Groundhog Day is chance to break cycle


One of my favorite holidays is Groundhog Day. As this fun-loving holiday approaches on Feb. 2, many speculate on if a groundhog will see his shadow or not. I think one of the reasons I like this holiday so much is it means that we are closer to spring, regardless of what Buckeye Chuck or Punxsutawney Phil might conclude.

Another reason I enjoy this day is it reminds me of the 1993 comedy film with Bill Murray, of course called Groundhog Day.

If you haven’t seen it, the movie is about Bill Murray basically getting stuck in a time loop, repeating the same day again and again (Feb. 2). He eventually re-examines his life and priorities, learns a lot, and once he gets it right, the cycle of repeating is ceased.

I find this message could also be used in the world of conservation. Just because someone may be stuck in a loop of doing things wrong, doesn’t mean they can’t learn, re-examine and make things right.

Ag plastic recycling

The Ohio Recycling Ag Plastic Partnership (RAPP) has been excited about the positive response they have received. Started in Carroll, Columbiana, Harrison, Jefferson and Tuscarawas Counties, the program spread to farmers in Wayne, Holmes, Ashland, Stark and surrounding counties.

Now they have the option to recycle their agricultural plastic film. From silage bags, bunker covers, bale wrap, high tunnels and row mulch film to poly twine and poly feed sacks — these types of plastics can now be recycled.

For years these types of products were discarded, illegally burned or sent to landfills and could not be recycled due to the dirt and organic matter attached to much of the film.

Now, there is an environmentally friendly option for producers and small farmers. If you’ve been stuck in a loop of burning or land filling your plastic film, maybe now is your time to make things right and start recycling that plastic.

Anyone can pick up a free “super sack” or large tote, and begin recycling on their farm. The super sacks should be available at various locations in these nine counties. Many of these locations are also where farmers can drop off their full super sacks.

The goal is to get the super sacks as full and heavy as possible (for shipping reasons) and then tie the tops together and drop the sack(s) off. From there, once a full load is ready for pick-up, the plastics are taken to either a local Holmes County or Stark County recycling facility. The ag film is not being land filled or illegally disposed of.

Learn more

For more information about the program, contact your local Soil & Water Conservation District or Farm Bureau Office.More info. is available at

Cover crops

Want another simple and inexpensive conservation idea? Try covering up. I mean — protect your land — that valuable soil. The easiest way to prevent erosion, keep streams clean and lessen pollutants is to keep soil covered.

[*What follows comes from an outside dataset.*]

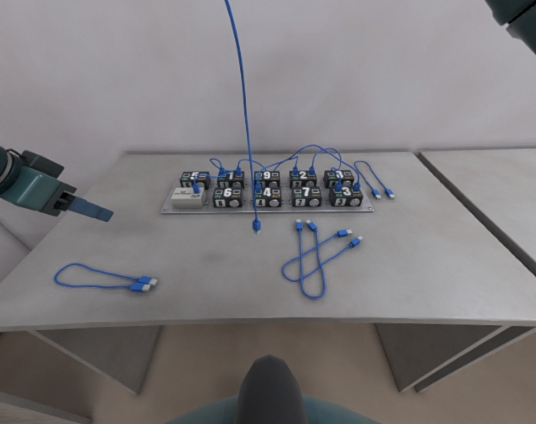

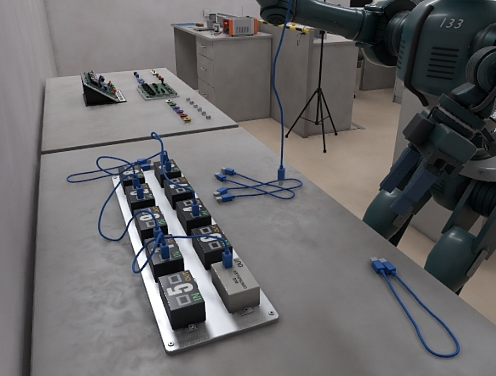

Anything with roots helps hold soil in place, reduces runoff, and wind erosion. So consider cover crops, no-till planting methods, planting trees, leaving a buffer or riparian zone near the water, or even installing a grassed waterway.

Even if you don’t crop farm and only have animals, you can still learn about rotational grazing, and keeping grasses on your pasture so they aren’t mud lots. If you are in need of some ideas or suggestions to get out of the wrong loop, think about roots.

Get it right

So as the Super Bowl Groundhog Day approaches … think about the Bill Murray movie. … Are you stuck in a negative loop? Could you improve and make things right?

Odds are we all can. The options to save and protect our natural resources vary from something simple to large-scale planning.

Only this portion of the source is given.